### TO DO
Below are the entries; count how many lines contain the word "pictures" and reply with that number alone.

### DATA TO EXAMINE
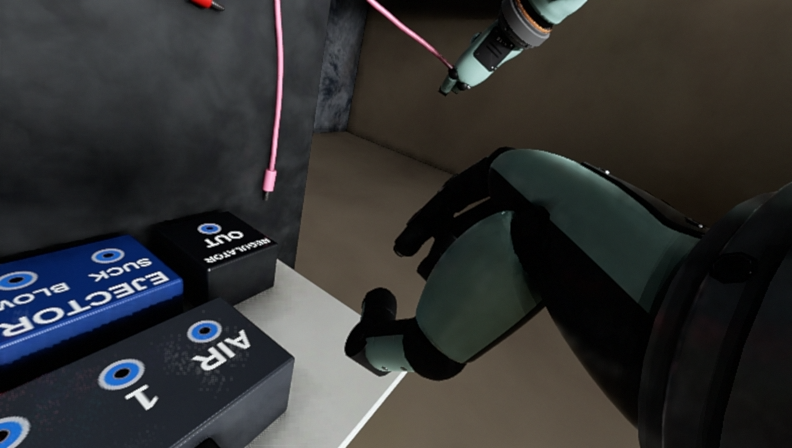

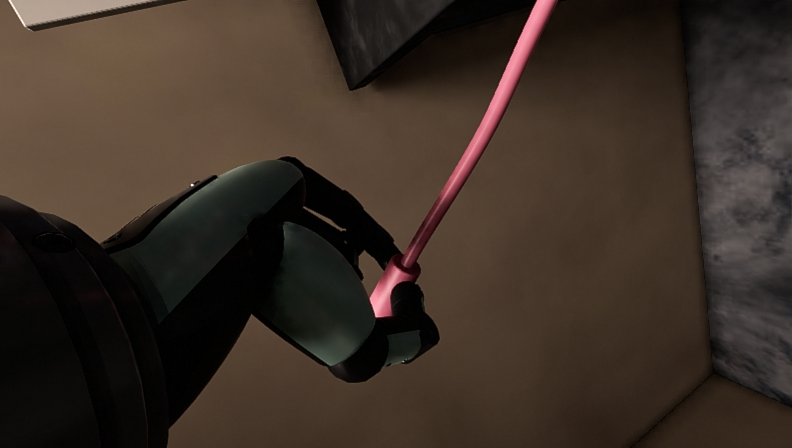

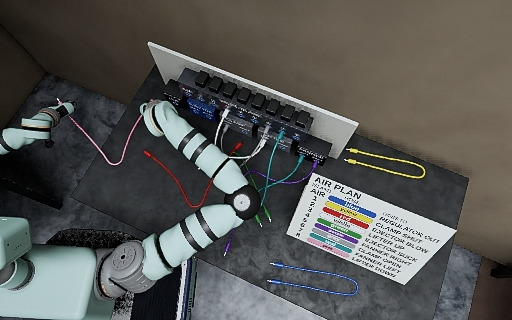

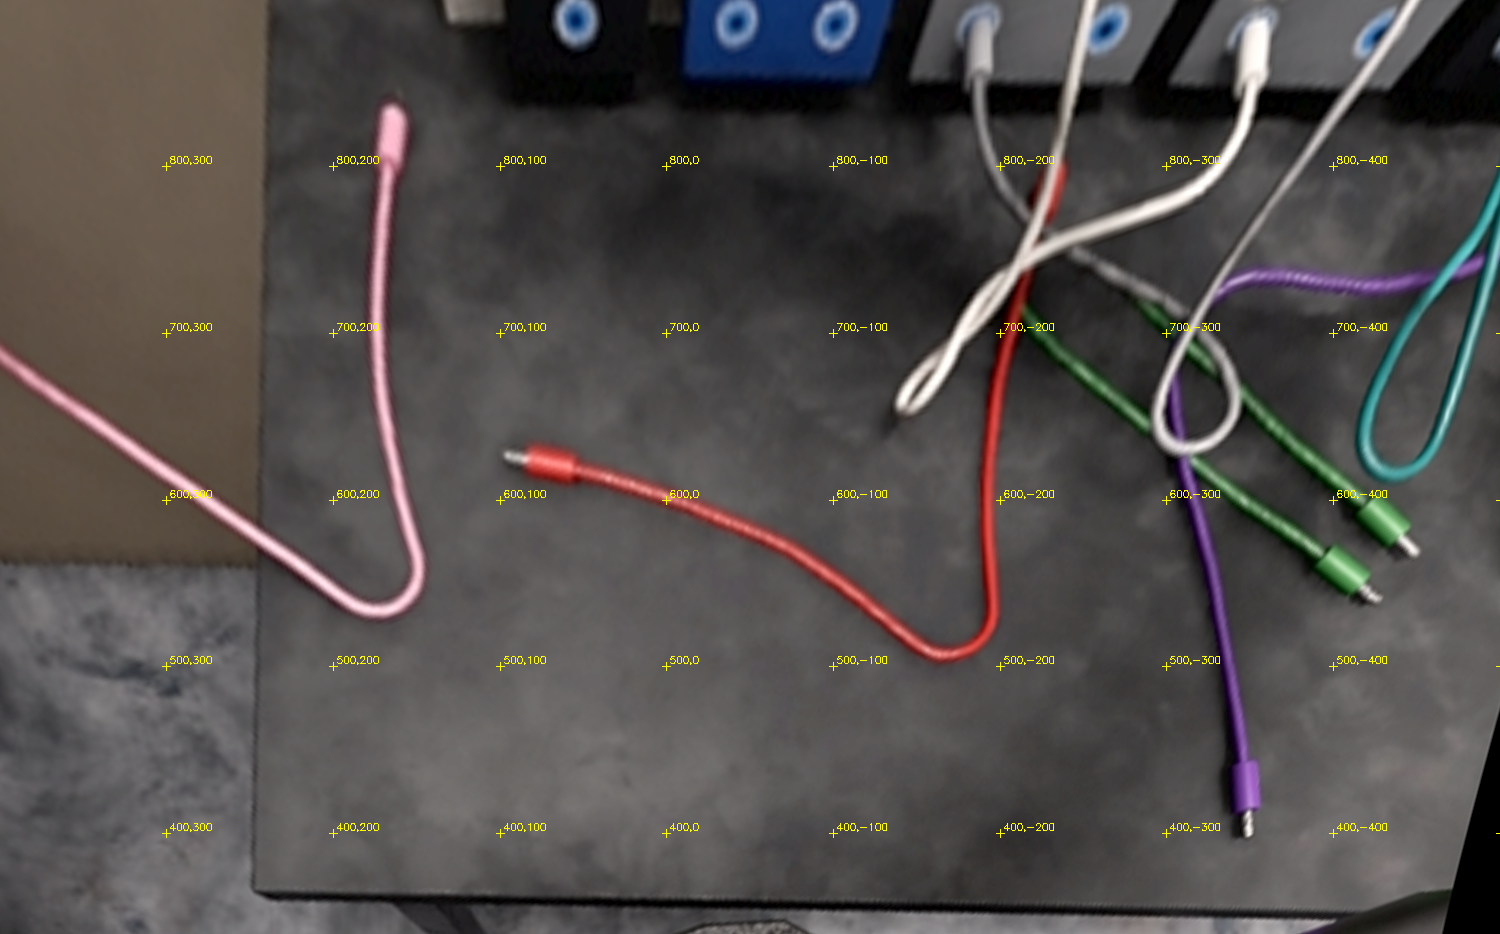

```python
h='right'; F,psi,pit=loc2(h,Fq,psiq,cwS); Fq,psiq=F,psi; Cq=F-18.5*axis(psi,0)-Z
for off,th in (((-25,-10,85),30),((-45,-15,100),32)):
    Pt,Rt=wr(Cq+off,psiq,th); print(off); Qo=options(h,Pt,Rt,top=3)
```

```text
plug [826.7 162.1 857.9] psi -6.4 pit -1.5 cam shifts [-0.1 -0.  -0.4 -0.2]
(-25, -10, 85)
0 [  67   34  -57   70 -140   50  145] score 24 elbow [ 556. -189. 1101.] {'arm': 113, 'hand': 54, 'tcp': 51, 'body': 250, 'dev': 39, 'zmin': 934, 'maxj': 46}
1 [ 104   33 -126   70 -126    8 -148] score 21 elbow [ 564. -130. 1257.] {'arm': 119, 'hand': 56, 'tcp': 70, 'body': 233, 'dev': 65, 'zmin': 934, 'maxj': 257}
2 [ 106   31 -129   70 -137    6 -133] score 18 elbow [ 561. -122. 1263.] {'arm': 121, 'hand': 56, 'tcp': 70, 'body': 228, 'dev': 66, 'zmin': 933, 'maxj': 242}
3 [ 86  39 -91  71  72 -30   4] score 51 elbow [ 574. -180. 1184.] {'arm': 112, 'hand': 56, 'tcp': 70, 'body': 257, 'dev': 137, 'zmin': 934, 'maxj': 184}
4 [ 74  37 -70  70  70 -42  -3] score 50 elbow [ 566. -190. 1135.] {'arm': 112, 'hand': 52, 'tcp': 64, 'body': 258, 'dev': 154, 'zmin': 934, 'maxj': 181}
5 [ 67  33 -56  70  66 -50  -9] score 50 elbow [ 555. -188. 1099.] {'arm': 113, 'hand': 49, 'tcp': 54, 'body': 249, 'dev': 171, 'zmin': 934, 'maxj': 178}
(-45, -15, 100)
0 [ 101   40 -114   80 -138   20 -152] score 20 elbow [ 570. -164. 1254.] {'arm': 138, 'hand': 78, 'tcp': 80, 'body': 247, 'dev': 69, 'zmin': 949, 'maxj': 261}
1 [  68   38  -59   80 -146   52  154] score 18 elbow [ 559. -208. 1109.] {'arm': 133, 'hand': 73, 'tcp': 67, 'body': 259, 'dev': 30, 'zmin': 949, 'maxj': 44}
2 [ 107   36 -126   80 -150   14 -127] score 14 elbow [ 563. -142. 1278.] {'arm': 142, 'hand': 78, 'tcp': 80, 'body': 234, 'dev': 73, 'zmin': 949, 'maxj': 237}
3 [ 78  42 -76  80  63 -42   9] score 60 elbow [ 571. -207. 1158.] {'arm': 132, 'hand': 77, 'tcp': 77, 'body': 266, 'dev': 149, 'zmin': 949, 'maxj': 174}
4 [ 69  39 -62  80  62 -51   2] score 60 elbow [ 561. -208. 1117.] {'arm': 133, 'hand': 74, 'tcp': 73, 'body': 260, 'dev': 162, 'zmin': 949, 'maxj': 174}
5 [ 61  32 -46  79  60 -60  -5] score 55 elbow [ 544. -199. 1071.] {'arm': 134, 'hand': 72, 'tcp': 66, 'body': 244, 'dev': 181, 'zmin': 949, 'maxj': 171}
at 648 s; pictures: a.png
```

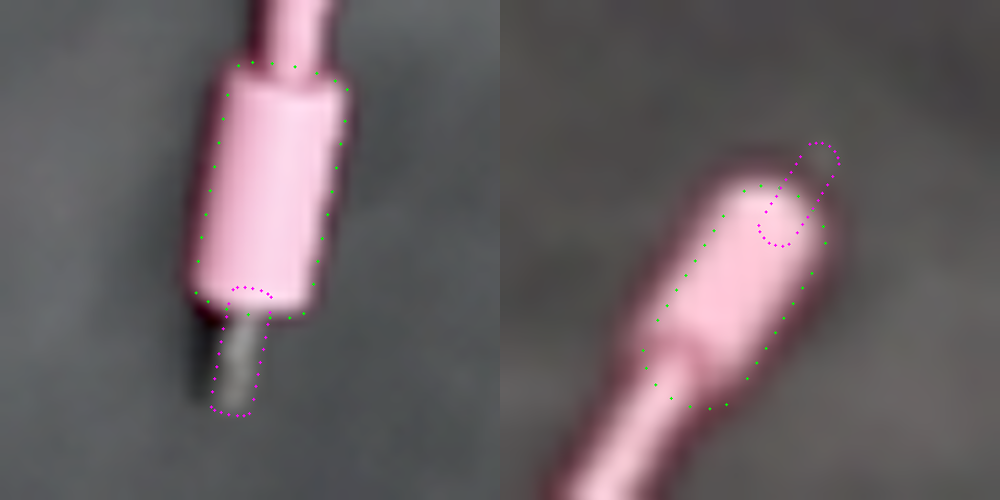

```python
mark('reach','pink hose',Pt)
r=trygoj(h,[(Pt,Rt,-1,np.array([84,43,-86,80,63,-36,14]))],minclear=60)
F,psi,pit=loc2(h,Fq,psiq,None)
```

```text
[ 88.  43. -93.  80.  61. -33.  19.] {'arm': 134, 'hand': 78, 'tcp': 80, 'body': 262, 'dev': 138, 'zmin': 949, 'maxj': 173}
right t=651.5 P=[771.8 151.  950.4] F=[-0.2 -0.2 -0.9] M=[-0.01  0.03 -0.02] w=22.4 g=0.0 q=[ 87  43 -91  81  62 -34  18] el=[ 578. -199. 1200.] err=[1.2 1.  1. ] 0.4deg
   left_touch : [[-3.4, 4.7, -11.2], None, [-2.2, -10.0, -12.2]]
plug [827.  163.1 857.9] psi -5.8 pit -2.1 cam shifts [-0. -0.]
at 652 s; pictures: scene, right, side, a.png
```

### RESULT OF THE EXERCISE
2